On Tuesday 6 December, US judge John Bates dismissed a lawsuit against Saudi Arabia’s crown prince Mohammed bin Salman for his alleged role in the 2018 murder of dissident journalist Jamal Khashoggi. Bates accepted the US government’s stance that bin Salman enjoys immunity in US courts as a foreign head of state. This is because bin Salman was designated prime minister of Saudi Arabia in September.
Khashoggi activists remain defiant
Judge Bates said the civil suit filed by Khashoggi’s widow Hatice Cengiz and her activist group DAWN made a “strong” and “meritorious” argument that bin Salman was behind the murder. However, he ruled that he had no power to reject the US government’s official stance that the prince had immunity as a foreign leader. The judge said that even if Saudi Arabia named the prince the prime minister just weeks ago, the US government’s executive branch:
remains responsible for foreign affairs, including with Saudi Arabia, and a contrary decision on bin Salman’s immunity by this Court would unduly interfere with those responsibilities.
Bates went on to say he felt “uneasiness” over the “credible” allegations of the murder, the timing of bin Salman’s prime ministership, and the timing of the US government’s submission. However, he said he had no other choice in the case.

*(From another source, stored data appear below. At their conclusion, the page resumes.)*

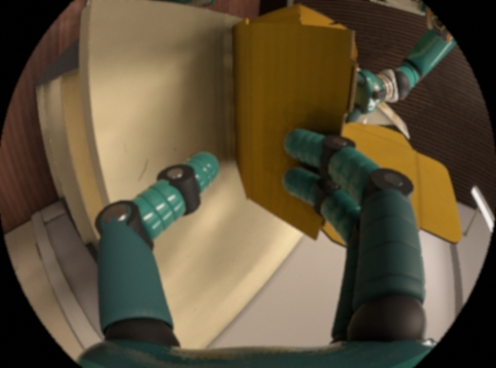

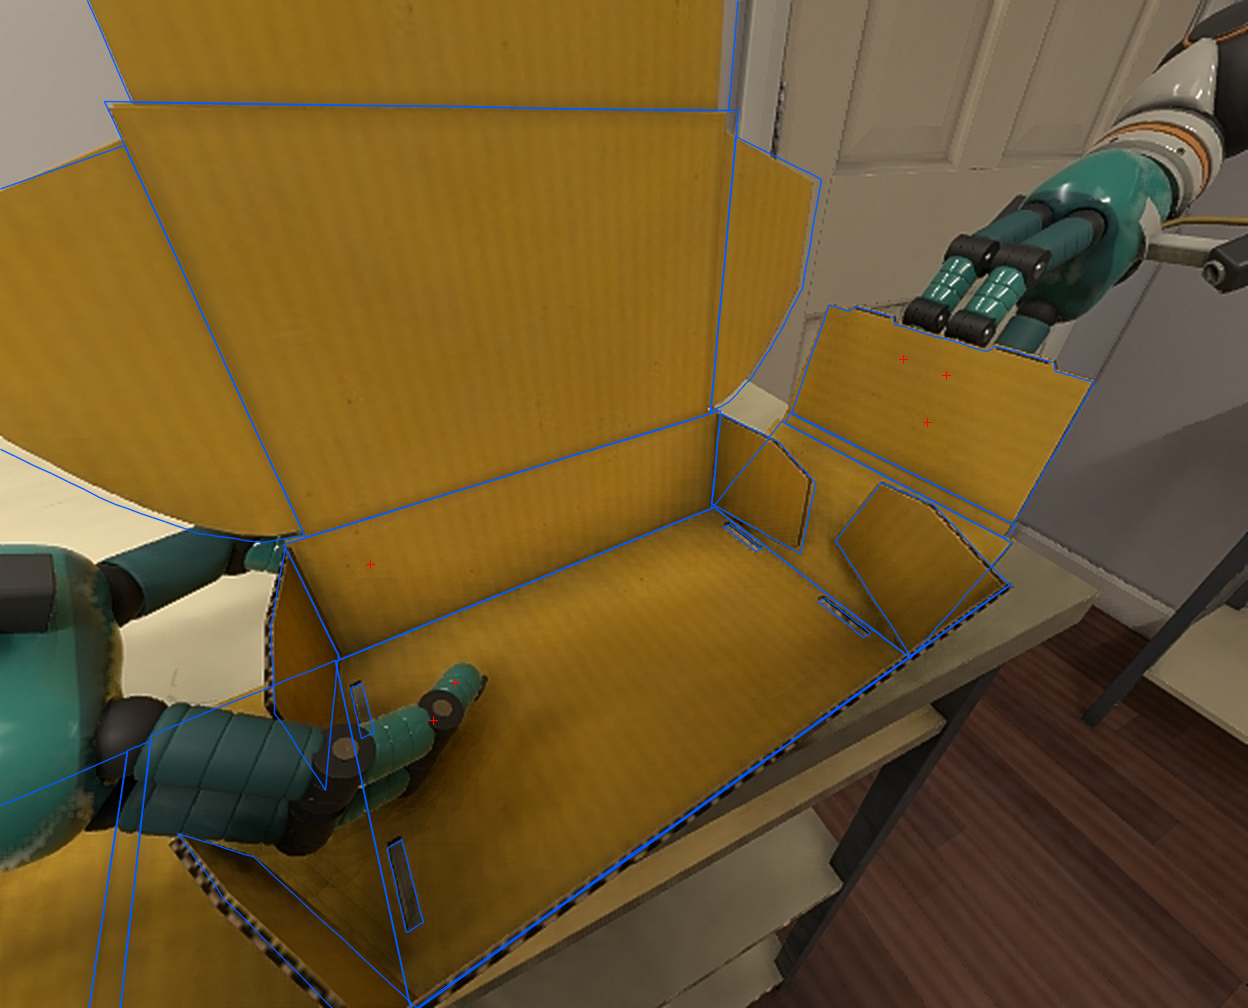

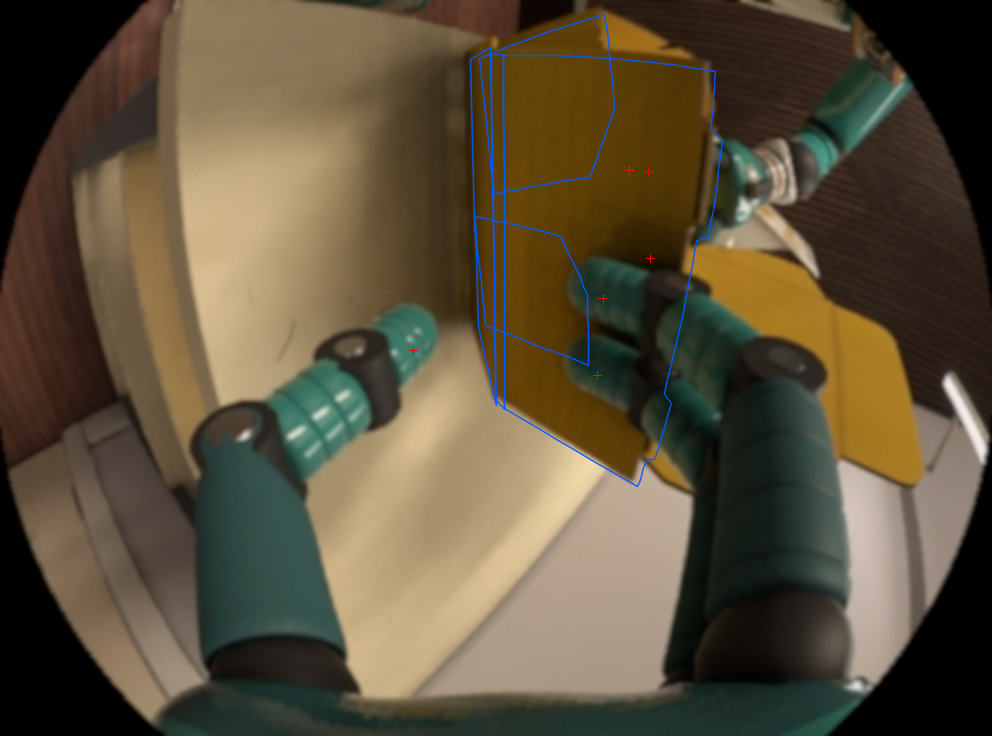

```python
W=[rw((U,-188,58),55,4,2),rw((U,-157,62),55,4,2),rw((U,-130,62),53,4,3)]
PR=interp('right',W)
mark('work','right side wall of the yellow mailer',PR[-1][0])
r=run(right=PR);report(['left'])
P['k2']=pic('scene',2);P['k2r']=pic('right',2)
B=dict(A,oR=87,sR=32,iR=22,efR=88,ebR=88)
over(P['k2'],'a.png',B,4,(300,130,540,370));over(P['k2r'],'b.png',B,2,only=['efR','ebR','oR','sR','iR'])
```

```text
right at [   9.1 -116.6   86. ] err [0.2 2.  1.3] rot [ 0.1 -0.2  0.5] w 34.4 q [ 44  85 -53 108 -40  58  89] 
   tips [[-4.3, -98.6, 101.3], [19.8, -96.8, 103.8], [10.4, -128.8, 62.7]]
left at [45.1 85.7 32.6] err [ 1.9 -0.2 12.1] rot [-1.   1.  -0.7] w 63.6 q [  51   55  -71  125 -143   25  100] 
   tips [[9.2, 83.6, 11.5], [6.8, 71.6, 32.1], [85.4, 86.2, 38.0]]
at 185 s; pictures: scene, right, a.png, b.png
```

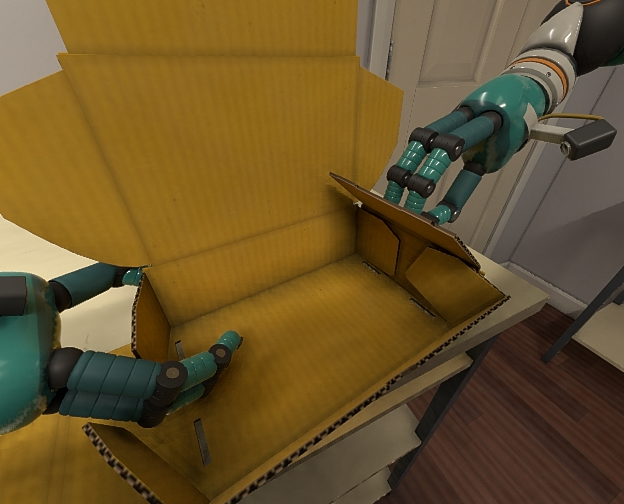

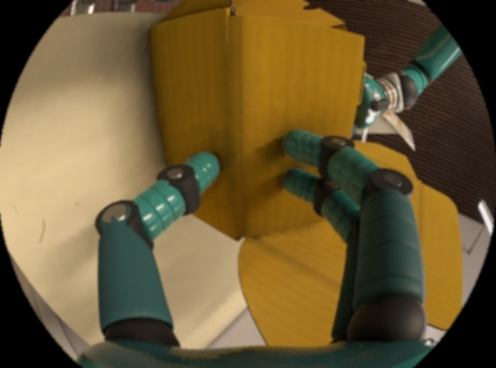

In a press release, DAWN’s executive director Sarah Leah Whitson said:
DAWN’s lawsuit against Mohamed bin Salman (MBS) for his ruthless murder of Jamal Khashoggi is only one part of our continued efforts for justice and accountability for this crime, and the many other crimes the Saudi government is perpetrating against its own citizens.
She went on to say that the court’s decision left the organisation “disappointed”. However, it is looking at “all options” for continuing to hold bin Salman responsible for Khashoggi’s murder. Activists seeking to hold the crown prince accountable for the Khashoggi murder also voiced dismay. Khalid Aljabri, a US-based doctor and son of a former Saudi intelligence official, said:
Today is a dark day for victims of transnational repression
[US President Joe Biden] has put dissidents at greater risk while confirming to dictators that his human rights policy is nothing but hot air.
Dismembered and disposed
Khashoggi was a journalist, an activist, and an outspoken critic of bin Salman. He was based in the US but travelled to Turkey with his fiancée at the time of his murder. The trip was to obtain documents for their marriage from the Saudi consulate in Istanbul. After he entered the consulate, a team of agents of the Saudi regime seized and murdered Khashoggi. His body was dismembered and disposed of.
A Saudi court jailed eight people in 2020 for between 7 and 20 years over the killing.
Last year, Biden declassified an intelligence report which found that bin Salman had approved the operation against Khashoggi. However, Saudi authorities deny this assertion. The murder deeply strained ties between Washington and Riyadh. However, the needs of Middle East politics – particularly the threat from Iran, and Saudi Arabia’s power over oil markets – saw Biden travel to the country in July. While there, Biden made mention of it in his talks with the crown prince, calling the murder “outrageous.”